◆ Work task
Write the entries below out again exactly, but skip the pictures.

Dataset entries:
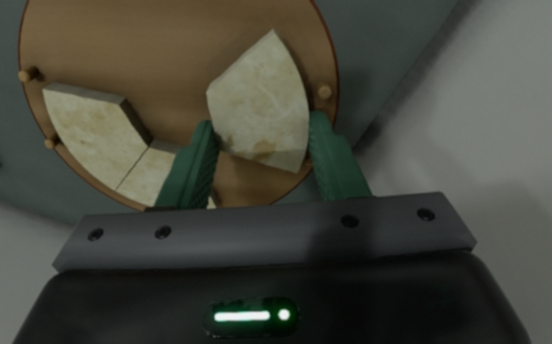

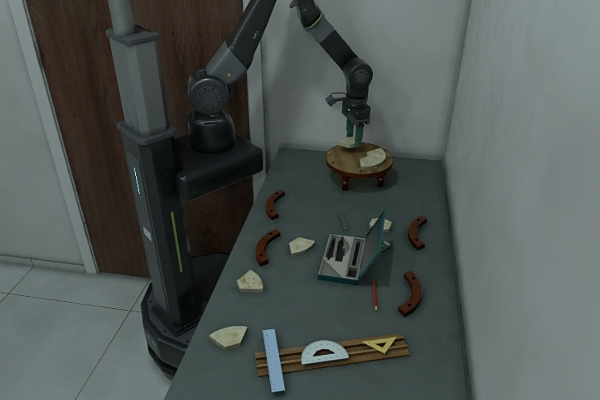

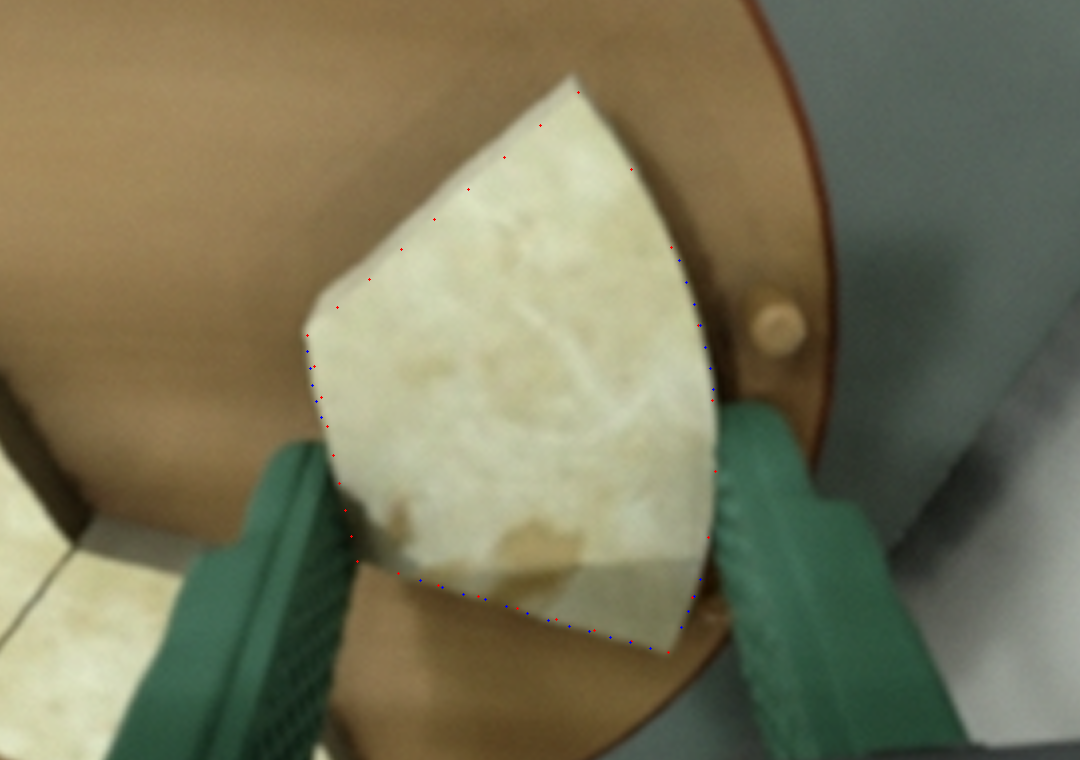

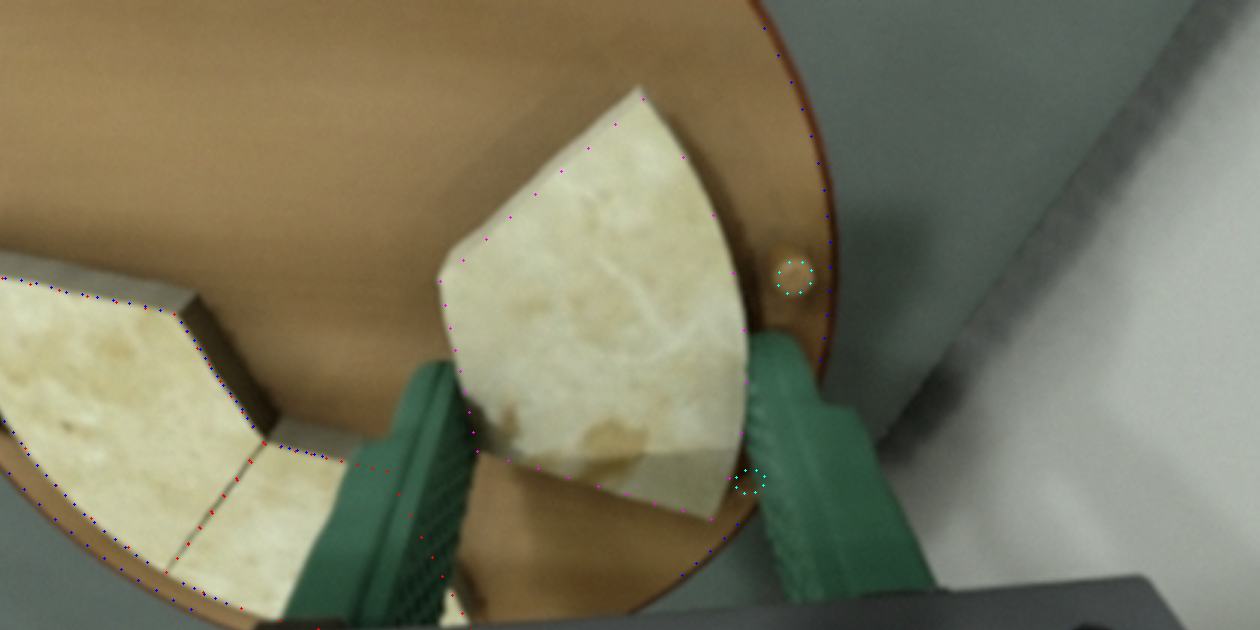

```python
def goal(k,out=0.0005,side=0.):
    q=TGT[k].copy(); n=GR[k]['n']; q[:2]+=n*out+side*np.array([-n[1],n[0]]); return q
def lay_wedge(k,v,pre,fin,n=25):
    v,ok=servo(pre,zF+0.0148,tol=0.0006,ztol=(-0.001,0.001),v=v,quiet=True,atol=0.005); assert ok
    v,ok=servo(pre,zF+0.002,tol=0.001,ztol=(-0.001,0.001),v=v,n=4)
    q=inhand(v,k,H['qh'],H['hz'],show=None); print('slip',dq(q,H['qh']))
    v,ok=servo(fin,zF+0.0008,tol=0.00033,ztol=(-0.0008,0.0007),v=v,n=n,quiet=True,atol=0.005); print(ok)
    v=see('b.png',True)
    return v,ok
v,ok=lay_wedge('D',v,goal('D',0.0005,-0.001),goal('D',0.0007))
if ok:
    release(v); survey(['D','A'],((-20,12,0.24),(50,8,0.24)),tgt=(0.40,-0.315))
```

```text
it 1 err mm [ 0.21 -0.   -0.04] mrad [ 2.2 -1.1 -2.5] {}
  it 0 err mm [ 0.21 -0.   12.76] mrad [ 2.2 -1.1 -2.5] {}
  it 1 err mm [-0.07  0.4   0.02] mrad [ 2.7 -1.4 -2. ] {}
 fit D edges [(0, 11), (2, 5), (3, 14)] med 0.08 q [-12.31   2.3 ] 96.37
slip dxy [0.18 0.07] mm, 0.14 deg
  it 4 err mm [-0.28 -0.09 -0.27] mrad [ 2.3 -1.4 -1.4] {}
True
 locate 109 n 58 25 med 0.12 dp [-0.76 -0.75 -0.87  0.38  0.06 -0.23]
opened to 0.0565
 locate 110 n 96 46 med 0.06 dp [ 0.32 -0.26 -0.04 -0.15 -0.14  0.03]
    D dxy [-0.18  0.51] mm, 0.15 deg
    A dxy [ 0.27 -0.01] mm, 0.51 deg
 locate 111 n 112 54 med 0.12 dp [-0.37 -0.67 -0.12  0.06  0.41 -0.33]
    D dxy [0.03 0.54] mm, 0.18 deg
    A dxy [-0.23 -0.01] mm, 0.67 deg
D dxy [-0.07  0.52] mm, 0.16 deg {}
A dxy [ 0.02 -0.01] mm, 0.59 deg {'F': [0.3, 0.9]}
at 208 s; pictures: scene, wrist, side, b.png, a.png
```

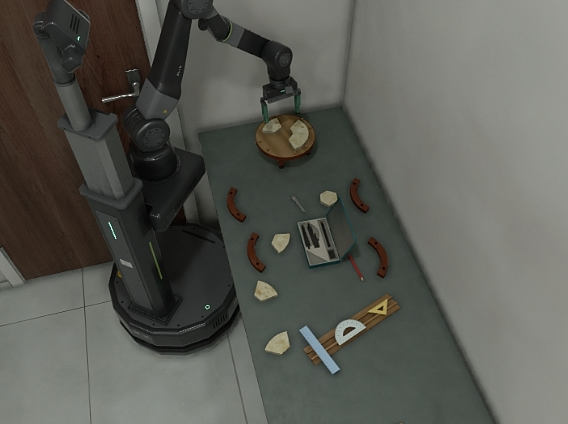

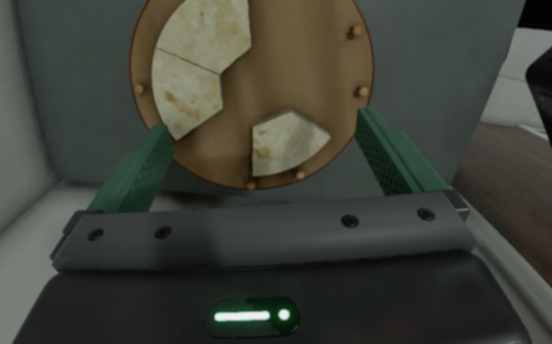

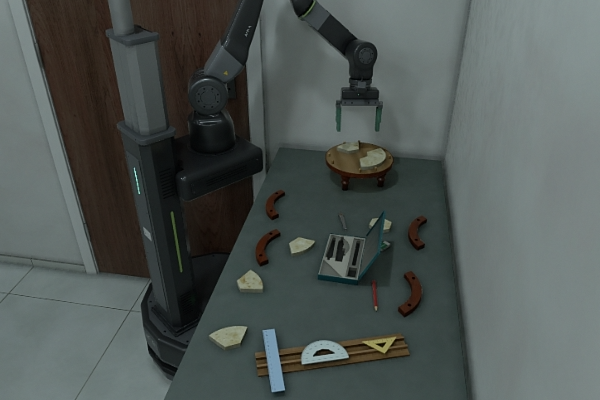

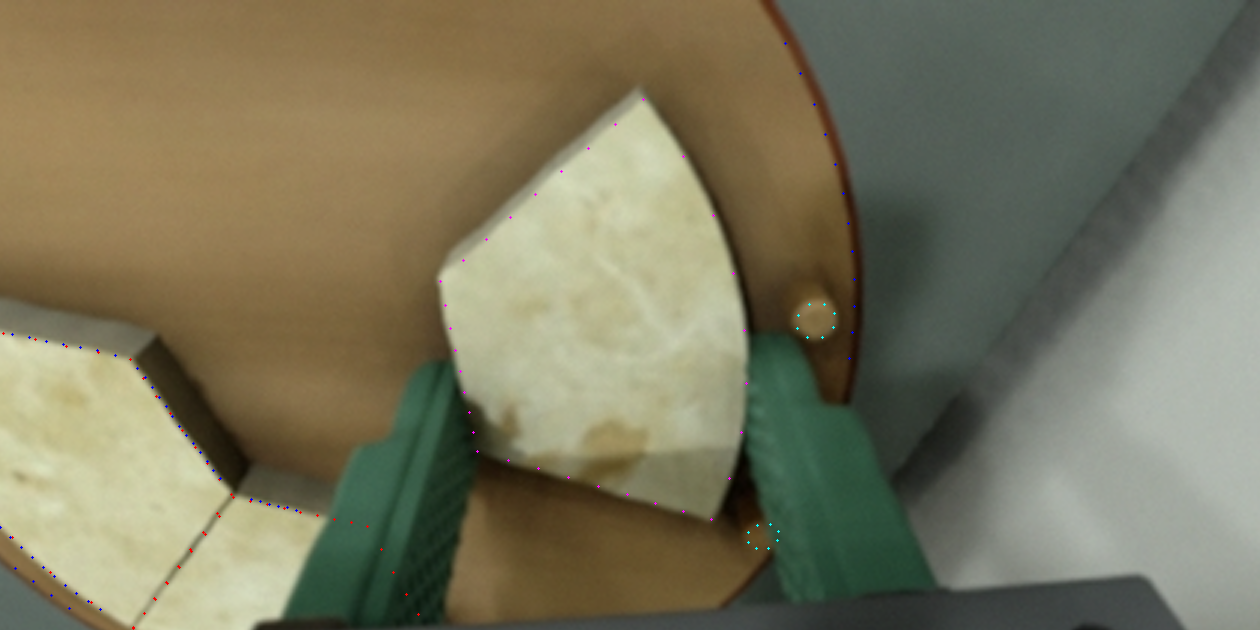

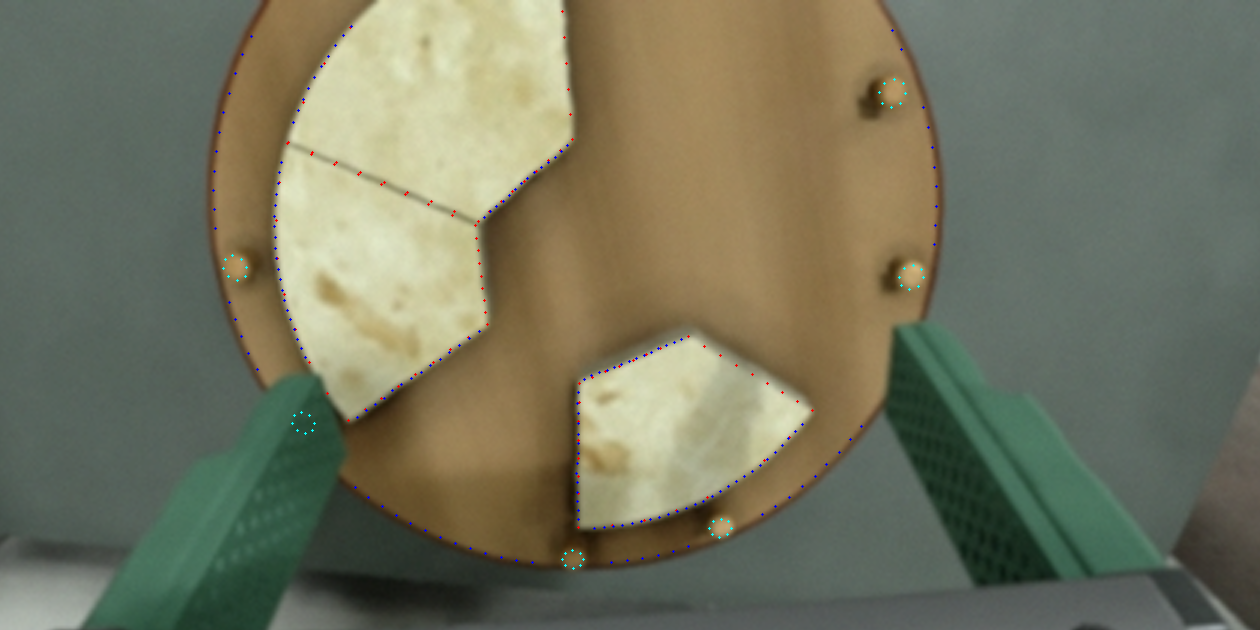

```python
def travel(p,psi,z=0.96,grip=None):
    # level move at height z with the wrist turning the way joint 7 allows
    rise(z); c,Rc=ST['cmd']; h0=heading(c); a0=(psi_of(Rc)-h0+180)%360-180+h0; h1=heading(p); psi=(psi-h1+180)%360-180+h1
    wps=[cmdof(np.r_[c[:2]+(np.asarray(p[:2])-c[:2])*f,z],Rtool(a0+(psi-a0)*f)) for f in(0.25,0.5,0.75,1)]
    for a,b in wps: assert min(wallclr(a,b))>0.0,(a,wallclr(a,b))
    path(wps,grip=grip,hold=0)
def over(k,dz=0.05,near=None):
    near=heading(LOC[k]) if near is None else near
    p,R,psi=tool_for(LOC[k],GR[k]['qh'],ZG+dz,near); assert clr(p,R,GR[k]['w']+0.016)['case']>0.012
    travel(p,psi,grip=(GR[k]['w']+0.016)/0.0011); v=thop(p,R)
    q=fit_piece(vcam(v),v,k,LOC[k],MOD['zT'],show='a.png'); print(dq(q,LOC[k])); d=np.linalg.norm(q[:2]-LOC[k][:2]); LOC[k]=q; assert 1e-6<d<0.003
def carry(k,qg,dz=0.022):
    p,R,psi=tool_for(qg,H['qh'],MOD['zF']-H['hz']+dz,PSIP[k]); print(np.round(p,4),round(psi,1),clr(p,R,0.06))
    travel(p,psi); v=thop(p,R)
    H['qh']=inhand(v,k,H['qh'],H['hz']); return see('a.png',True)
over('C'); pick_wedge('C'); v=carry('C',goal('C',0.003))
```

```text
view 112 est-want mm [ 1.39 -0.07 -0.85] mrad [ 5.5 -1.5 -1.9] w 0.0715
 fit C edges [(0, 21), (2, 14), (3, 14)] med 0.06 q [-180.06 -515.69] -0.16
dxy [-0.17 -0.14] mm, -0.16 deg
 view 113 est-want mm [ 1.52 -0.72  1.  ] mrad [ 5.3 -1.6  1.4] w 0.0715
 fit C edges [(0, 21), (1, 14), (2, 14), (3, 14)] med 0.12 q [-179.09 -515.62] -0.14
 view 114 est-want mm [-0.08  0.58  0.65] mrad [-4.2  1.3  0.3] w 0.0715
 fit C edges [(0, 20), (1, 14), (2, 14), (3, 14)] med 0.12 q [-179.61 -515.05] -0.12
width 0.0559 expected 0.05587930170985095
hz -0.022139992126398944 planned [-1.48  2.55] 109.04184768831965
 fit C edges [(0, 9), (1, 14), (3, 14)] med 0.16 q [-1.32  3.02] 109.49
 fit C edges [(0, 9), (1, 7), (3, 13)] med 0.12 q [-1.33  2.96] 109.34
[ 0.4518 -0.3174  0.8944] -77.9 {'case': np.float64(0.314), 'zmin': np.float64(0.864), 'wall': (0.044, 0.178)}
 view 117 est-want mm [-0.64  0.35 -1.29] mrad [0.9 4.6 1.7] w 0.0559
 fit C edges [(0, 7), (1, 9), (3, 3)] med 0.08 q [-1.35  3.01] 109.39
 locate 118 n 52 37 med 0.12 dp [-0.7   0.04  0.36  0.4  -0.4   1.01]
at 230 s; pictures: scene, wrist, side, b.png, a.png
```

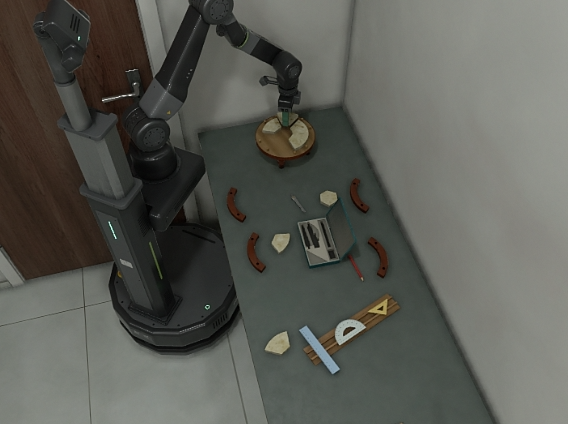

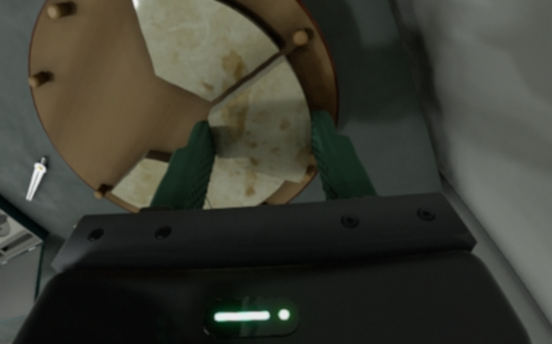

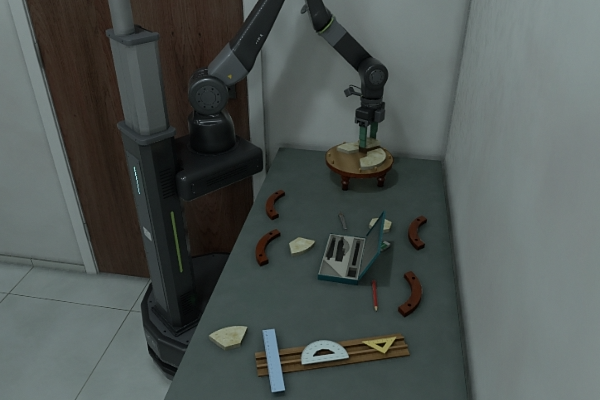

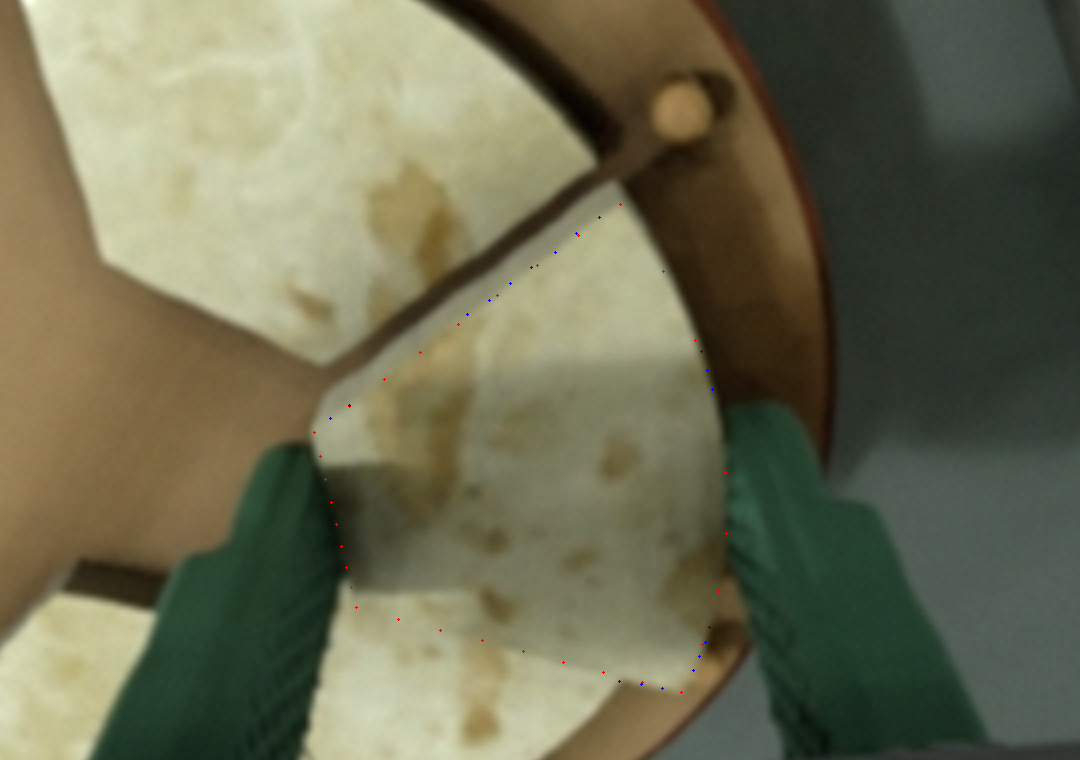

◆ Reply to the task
```python
def goal(k,out=0.0005,side=0.):
    q=TGT[k].copy(); n=GR[k]['n']; q[:2]+=n*out+side*np.array([-n[1],n[0]]); return q
def lay_wedge(k,v,pre,fin,n=25):
    v,ok=servo(pre,zF+0.0148,tol=0.0006,ztol=(-0.001,0.001),v=v,quiet=True,atol=0.005); assert ok
    v,ok=servo(pre,zF+0.002,tol=0.001,ztol=(-0.001,0.001),v=v,n=4)
    q=inhand(v,k,H['qh'],H['hz'],show=None); print('slip',dq(q,H['qh']))
    v,ok=servo(fin,zF+0.0008,tol=0.00033,ztol=(-0.0008,0.0007),v=v,n=n,quiet=True,atol=0.005); print(ok)
    v=see('b.png',True)
    return v,ok
v,ok=lay_wedge('D',v,goal('D',0.0005,-0.001),goal('D',0.0007))
if ok:
    release(v); survey(['D','A'],((-20,12,0.24),(50,8,0.24)),tgt=(0.40,-0.315))
```

```text
it 1 err mm [ 0.21 -0.   -0.04] mrad [ 2.2 -1.1 -2.5] {}
  it 0 err mm [ 0.21 -0.   12.76] mrad [ 2.2 -1.1 -2.5] {}
  it 1 err mm [-0.07  0.4   0.02] mrad [ 2.7 -1.4 -2. ] {}
 fit D edges [(0, 11), (2, 5), (3, 14)] med 0.08 q [-12.31   2.3 ] 96.37
slip dxy [0.18 0.07] mm, 0.14 deg
  it 4 err mm [-0.28 -0.09 -0.27] mrad [ 2.3 -1.4 -1.4] {}
True
 locate 109 n 58 25 med 0.12 dp [-0.76 -0.75 -0.87  0.38  0.06 -0.23]
opened to 0.0565
 locate 110 n 96 46 med 0.06 dp [ 0.32 -0.26 -0.04 -0.15 -0.14  0.03]
    D dxy [-0.18  0.51] mm, 0.15 deg
    A dxy [ 0.27 -0.01] mm, 0.51 deg
 locate 111 n 112 54 med 0.12 dp [-0.37 -0.67 -0.12  0.06  0.41 -0.33]
    D dxy [0.03 0.54] mm, 0.18 deg
    A dxy [-0.23 -0.01] mm, 0.67 deg
D dxy [-0.07  0.52] mm, 0.16 deg {}
A dxy [ 0.02 -0.01] mm, 0.59 deg {'F': [0.3, 0.9]}
at 208 s; pictures: scene, wrist, side, b.png, a.png
```






```python
def travel(p,psi,z=0.96,grip=None):
    # level move at height z with the wrist turning the way joint 7 allows
    rise(z); c,Rc=ST['cmd']; h0=heading(c); a0=(psi_of(Rc)-h0+180)%360-180+h0; h1=heading(p); psi=(psi-h1+180)%360-180+h1
    wps=[cmdof(np.r_[c[:2]+(np.asarray(p[:2])-c[:2])*f,z],Rtool(a0+(psi-a0)*f)) for f in(0.25,0.5,0.75,1)]
    for a,b in wps: assert min(wallclr(a,b))>0.0,(a,wallclr(a,b))
    path(wps,grip=grip,hold=0)
def over(k,dz=0.05,near=None):
    near=heading(LOC[k]) if near is None else near
    p,R,psi=tool_for(LOC[k],GR[k]['qh'],ZG+dz,near); assert clr(p,R,GR[k]['w']+0.016)['case']>0.012
    travel(p,psi,grip=(GR[k]['w']+0.016)/0.0011); v=thop(p,R)
    q=fit_piece(vcam(v),v,k,LOC[k],MOD['zT'],show='a.png'); print(dq(q,LOC[k])); d=np.linalg.norm(q[:2]-LOC[k][:2]); LOC[k]=q; assert 1e-6<d<0.003
def carry(k,qg,dz=0.022):
    p,R,psi=tool_for(qg,H['qh'],MOD['zF']-H['hz']+dz,PSIP[k]); print(np.round(p,4),round(psi,1),clr(p,R,0.06))
    travel(p,psi); v=thop(p,R)
    H['qh']=inhand(v,k,H['qh'],H['hz']); return see('a.png',True)
over('C'); pick_wedge('C'); v=carry('C',goal('C',0.003))
```

```text
view 112 est-want mm [ 1.39 -0.07 -0.85] mrad [ 5.5 -1.5 -1.9] w 0.0715
 fit C edges [(0, 21), (2, 14), (3, 14)] med 0.06 q [-180.06 -515.69] -0.16
dxy [-0.17 -0.14] mm, -0.16 deg
 view 113 est-want mm [ 1.52 -0.72  1.  ] mrad [ 5.3 -1.6  1.4] w 0.0715
 fit C edges [(0, 21), (1, 14), (2, 14), (3, 14)] med 0.12 q [-179.09 -515.62] -0.14
 view 114 est-want mm [-0.08  0.58  0.65] mrad [-4.2  1.3  0.3] w 0.0715
 fit C edges [(0, 20), (1, 14), (2, 14), (3, 14)] med 0.12 q [-179.61 -515.05] -0.12
width 0.0559 expected 0.05587930170985095
hz -0.022139992126398944 planned [-1.48  2.55] 109.04184768831965
 fit C edges [(0, 9), (1, 14), (3, 14)] med 0.16 q [-1.32  3.02] 109.49
 fit C edges [(0, 9), (1, 7), (3, 13)] med 0.12 q [-1.33  2.96] 109.34
[ 0.4518 -0.3174  0.8944] -77.9 {'case': np.float64(0.314), 'zmin': np.float64(0.864), 'wall': (0.044, 0.178)}
 view 117 est-want mm [-0.64  0.35 -1.29] mrad [0.9 4.6 1.7] w 0.0559
 fit C edges [(0, 7), (1, 9), (3, 3)] med 0.08 q [-1.35  3.01] 109.39
 locate 118 n 52 37 med 0.12 dp [-0.7   0.04  0.36  0.4  -0.4   1.01]
at 230 s; pictures: scene, wrist, side, b.png, a.png
```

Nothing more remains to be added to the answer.